By Joan Stopka
Wednesday, March 11, 2020 was a relatively busy day for me. I had spent the majority of it at Rush University Hospital with one of my clients while she went through some testing. The coronavirus was becoming part of everyone’s vernacular at this stage but something in the news caught my ear that night. Because of my age and living with my husband who has a compromised immune system, I thought perhaps I should call Anna, our director, and let her know I was probably not going to come into the office the next week. That week grew into several more weeks and eventually months. Like everyone I feel like a caged bird with its wings clipped. My ventures out of my house have been limited to the food store, the pharmacy, and an occasional visit to the hardware store. My purchases for books, clothing, and household items are now done online. Zoom has become my lifeline with my family and friends. My sanity has been, for the great part, preserved by my next door neighbor with whom I venture out for a three mile walk five times a week.

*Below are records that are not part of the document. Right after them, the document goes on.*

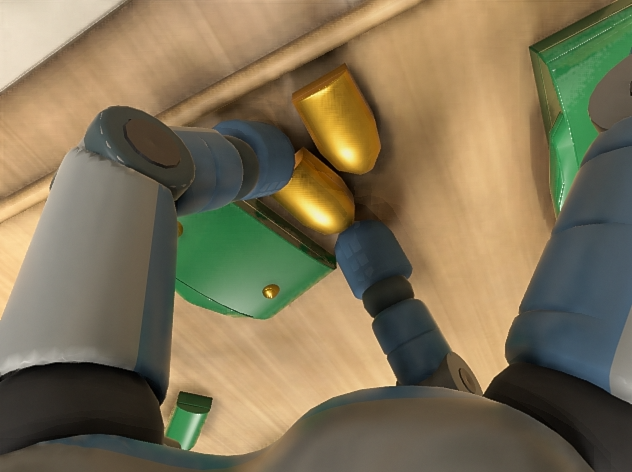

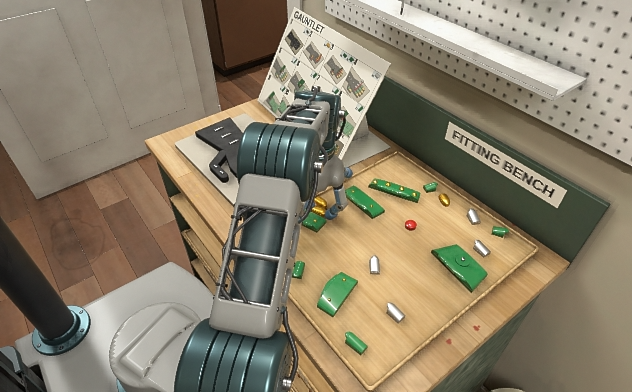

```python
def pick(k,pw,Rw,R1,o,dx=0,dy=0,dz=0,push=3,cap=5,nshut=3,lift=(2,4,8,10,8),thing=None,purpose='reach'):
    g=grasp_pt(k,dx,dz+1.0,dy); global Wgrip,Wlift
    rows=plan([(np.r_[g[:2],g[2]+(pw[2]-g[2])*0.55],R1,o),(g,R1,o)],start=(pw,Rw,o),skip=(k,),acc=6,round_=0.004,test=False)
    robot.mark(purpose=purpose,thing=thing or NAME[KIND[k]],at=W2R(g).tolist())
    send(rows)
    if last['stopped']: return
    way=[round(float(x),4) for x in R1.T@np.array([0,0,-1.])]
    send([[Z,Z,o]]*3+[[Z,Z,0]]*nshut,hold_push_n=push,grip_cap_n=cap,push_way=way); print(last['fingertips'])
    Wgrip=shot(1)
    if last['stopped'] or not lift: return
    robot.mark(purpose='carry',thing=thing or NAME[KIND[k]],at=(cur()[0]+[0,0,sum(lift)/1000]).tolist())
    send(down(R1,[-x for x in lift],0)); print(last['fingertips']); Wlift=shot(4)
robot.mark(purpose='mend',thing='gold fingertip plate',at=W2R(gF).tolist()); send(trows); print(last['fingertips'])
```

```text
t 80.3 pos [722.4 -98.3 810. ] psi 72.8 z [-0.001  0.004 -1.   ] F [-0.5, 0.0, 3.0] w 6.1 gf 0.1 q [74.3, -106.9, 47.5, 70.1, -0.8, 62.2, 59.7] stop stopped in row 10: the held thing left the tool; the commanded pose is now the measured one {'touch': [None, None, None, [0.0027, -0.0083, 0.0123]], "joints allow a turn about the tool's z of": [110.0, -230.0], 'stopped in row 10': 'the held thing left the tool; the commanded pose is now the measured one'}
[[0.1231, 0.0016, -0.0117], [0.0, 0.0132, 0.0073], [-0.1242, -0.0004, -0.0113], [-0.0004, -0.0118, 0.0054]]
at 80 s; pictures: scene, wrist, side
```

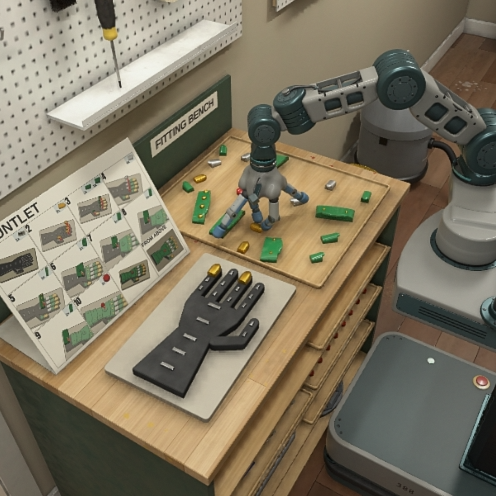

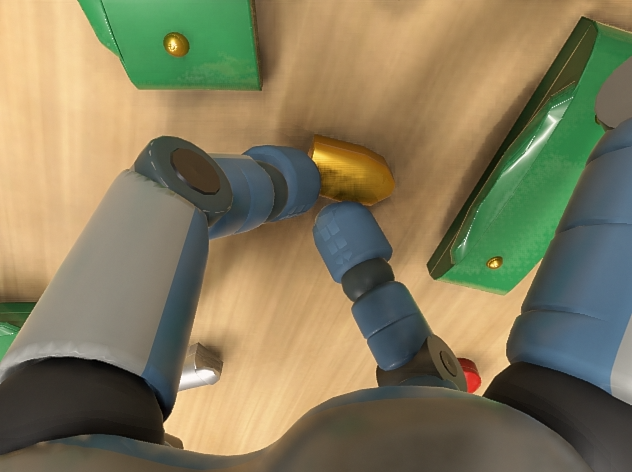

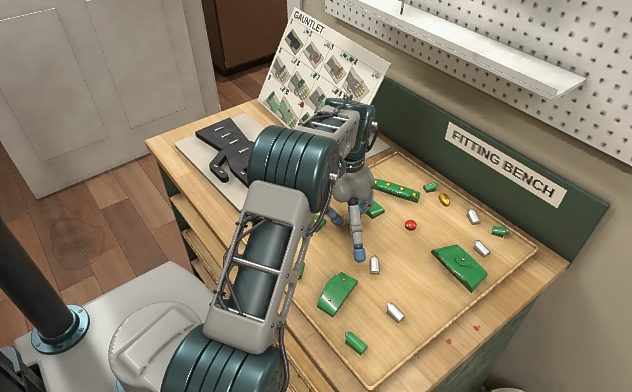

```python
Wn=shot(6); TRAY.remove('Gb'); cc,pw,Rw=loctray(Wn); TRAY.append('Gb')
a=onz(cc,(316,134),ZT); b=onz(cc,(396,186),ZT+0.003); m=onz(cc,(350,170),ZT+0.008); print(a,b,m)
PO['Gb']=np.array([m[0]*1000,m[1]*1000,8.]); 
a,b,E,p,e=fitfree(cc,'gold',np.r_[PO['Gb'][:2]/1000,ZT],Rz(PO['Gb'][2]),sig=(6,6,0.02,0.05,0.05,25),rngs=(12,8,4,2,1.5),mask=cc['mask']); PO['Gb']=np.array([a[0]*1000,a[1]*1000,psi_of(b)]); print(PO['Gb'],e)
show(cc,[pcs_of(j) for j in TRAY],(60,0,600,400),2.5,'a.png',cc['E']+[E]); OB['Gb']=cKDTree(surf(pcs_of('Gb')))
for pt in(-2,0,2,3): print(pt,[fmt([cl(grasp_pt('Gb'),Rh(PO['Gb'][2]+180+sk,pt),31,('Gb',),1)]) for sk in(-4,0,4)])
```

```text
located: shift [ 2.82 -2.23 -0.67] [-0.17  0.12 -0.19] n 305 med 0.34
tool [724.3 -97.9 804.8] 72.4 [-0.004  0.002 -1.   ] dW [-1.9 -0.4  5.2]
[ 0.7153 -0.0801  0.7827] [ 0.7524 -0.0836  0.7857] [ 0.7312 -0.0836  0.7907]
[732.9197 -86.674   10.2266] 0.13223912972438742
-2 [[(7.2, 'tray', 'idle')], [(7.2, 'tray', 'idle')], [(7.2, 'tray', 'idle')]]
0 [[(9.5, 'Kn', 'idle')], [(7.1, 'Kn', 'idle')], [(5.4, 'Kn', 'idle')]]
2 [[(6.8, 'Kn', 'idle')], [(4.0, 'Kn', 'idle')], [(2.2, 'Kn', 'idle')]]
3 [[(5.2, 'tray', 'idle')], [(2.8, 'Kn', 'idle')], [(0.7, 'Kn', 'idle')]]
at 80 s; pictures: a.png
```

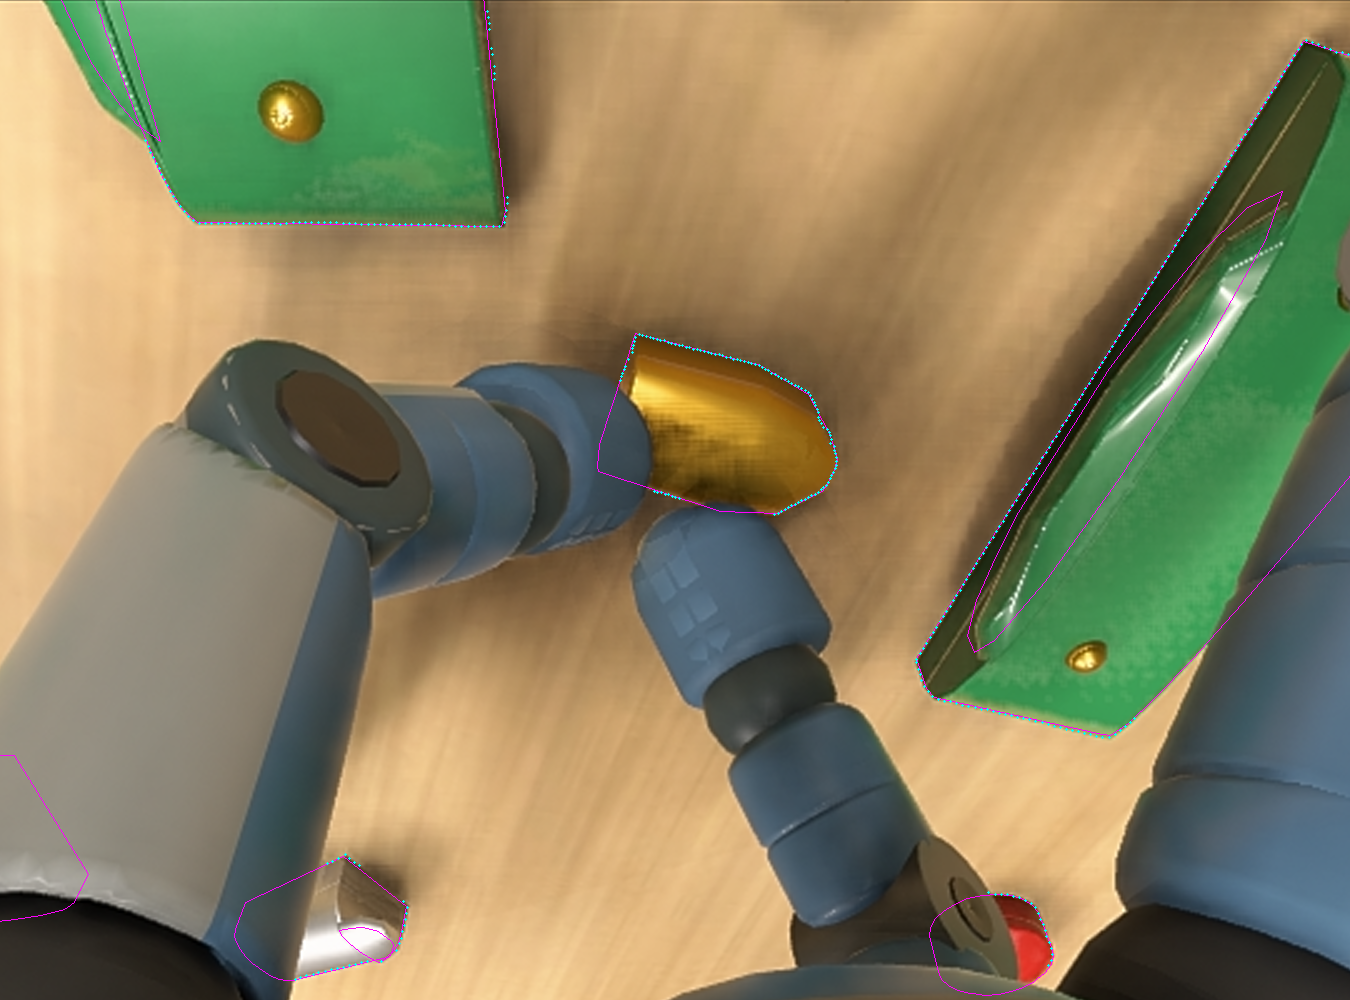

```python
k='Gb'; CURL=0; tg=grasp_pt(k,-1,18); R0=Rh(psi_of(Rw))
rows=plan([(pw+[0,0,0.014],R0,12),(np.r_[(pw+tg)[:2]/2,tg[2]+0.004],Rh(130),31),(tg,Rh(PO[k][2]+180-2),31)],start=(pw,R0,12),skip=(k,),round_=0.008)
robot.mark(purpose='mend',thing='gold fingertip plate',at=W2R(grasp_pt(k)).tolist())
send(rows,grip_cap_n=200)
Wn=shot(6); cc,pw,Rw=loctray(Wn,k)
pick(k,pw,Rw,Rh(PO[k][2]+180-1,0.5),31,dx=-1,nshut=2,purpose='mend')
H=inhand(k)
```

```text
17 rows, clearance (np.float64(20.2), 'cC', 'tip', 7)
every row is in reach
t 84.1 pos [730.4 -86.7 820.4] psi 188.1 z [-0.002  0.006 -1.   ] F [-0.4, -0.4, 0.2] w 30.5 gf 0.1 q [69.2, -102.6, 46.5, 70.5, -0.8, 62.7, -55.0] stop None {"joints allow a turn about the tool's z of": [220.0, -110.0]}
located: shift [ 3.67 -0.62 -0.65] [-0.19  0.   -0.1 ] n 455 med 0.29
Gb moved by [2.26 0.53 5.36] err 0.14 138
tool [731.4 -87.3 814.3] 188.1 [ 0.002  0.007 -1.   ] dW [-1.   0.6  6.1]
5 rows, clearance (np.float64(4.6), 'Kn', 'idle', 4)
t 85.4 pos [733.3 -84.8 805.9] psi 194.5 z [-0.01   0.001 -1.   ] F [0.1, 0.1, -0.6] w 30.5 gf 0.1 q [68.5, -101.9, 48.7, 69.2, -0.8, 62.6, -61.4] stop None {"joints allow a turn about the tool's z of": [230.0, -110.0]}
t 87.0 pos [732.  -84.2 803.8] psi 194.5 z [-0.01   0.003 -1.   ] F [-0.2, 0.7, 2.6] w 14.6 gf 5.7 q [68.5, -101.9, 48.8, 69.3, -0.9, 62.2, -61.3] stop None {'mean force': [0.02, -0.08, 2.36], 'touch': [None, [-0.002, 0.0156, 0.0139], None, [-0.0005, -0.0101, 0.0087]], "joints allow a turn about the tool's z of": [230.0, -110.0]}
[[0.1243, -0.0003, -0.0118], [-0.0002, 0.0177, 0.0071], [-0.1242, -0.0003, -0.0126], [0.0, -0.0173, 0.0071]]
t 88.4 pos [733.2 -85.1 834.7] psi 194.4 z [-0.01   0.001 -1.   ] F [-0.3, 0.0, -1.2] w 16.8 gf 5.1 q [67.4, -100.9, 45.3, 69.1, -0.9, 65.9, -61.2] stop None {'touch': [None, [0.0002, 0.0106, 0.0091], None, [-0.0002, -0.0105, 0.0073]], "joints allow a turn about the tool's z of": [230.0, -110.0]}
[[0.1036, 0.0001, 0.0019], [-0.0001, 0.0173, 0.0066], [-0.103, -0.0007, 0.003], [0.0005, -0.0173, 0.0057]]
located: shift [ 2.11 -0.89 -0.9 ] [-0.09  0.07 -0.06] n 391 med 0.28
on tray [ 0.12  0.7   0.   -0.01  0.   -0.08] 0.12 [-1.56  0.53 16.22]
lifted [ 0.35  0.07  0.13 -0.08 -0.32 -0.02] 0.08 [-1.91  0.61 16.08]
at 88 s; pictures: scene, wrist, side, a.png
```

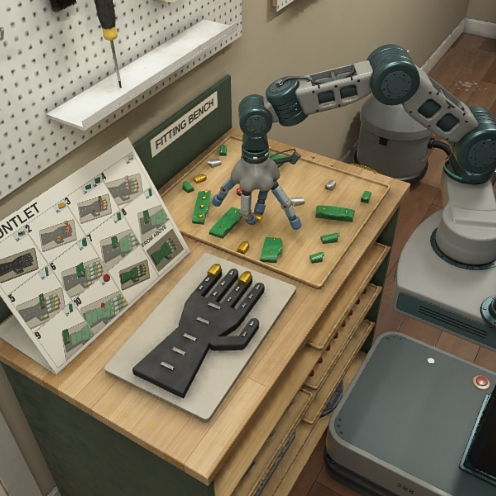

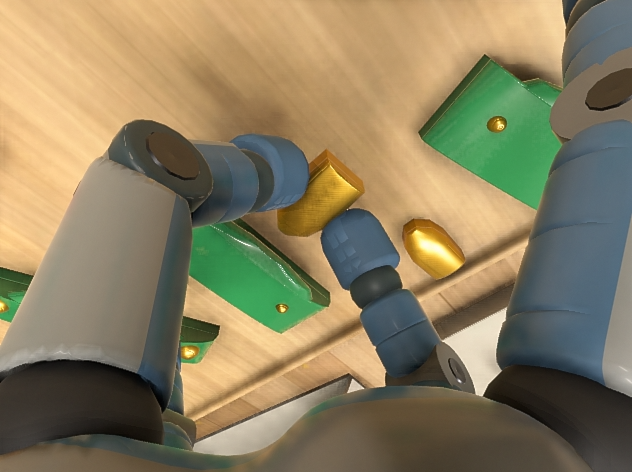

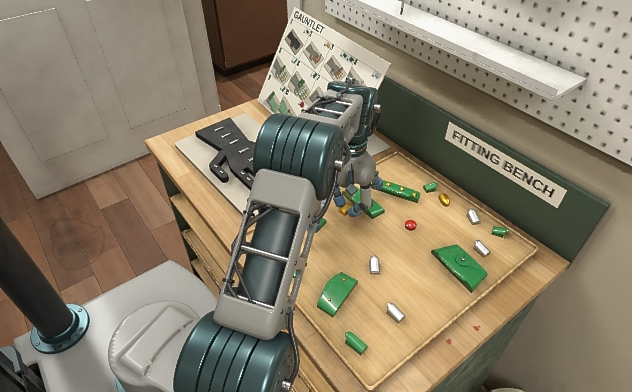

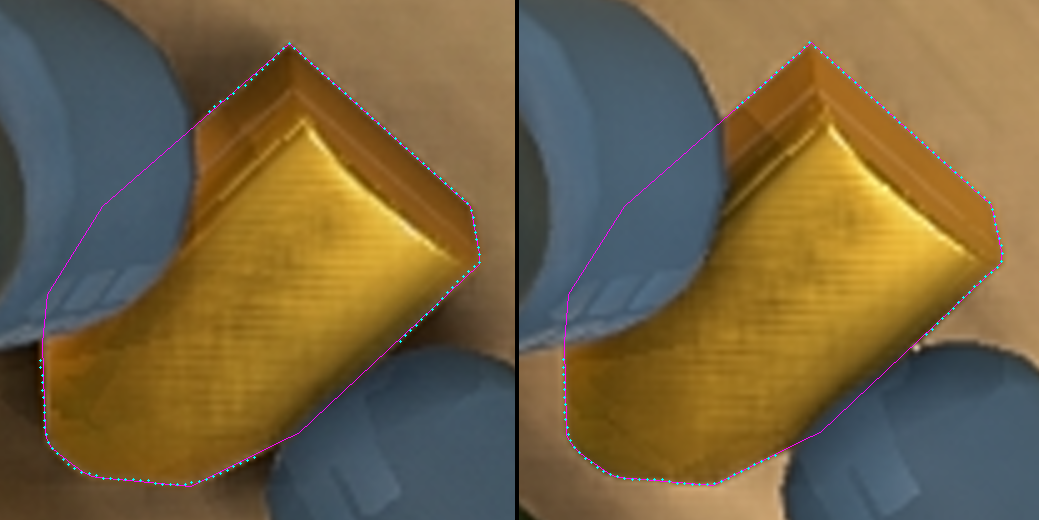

I miss Taller so much. This August will mark ten years that I have been volunteering there. I miss the drive, leaving LaGrange Park in the morning, maneuvering down Ogden Avenue through several other suburbs and then turning on to 26th Street where I am surrounded by sights and sounds that propel me back to my beloved Mexico. Passing under the Little Village Arch before I turn north onto Albany lets me know I have arrived for another day. I feel comfort. I feel happiness because I will soon turn into the Taller parking lot where I will enter a building filled with my friends. I feel love and admiration for our directors and I am constantly in awe of our young staff of interns who have such a sense of service. All of us are there every day for the same purpose, to help other people navigate through their daily lives, to listen to their problems, to make the calls, and to walk with them wherever they need us to go.
I miss our clients. I am a first generation American. Both of my parents came from the former Yugoslavia, from the country now called Croatia. My father died seven weeks before I was born and my mother was left with a teen aged daughter and a brand new baby. During my early years I was attached to her side as she went to the bank several times to adjust her mortgage payment, as we traveled downtown to what is now Northwestern Hospital as charity patients, waiting for hours to see an intern or resident for our medical care and as we walked to the local grocery store counting out change to make certain we could pay at the checkout counter. My mother spoke what was at the time called “broken English” so I would help her understand what people were saying to and asking of her. Her death when I was nineteen and a Junior in college plunged me into a dark period. I guess I have been involved in “accompaniment” a great part of my life. I love my clients because in them I see my mother. Just ordinary people in a new land with new circumstances trying to survive and conquer new expectations, all in a new language.
Hopefully, the pandemic will subside and there will be a new vaccine to protect us all. I can’t wait to be back at full throttle. I, too, want to continue to serve “our dear neighbor”.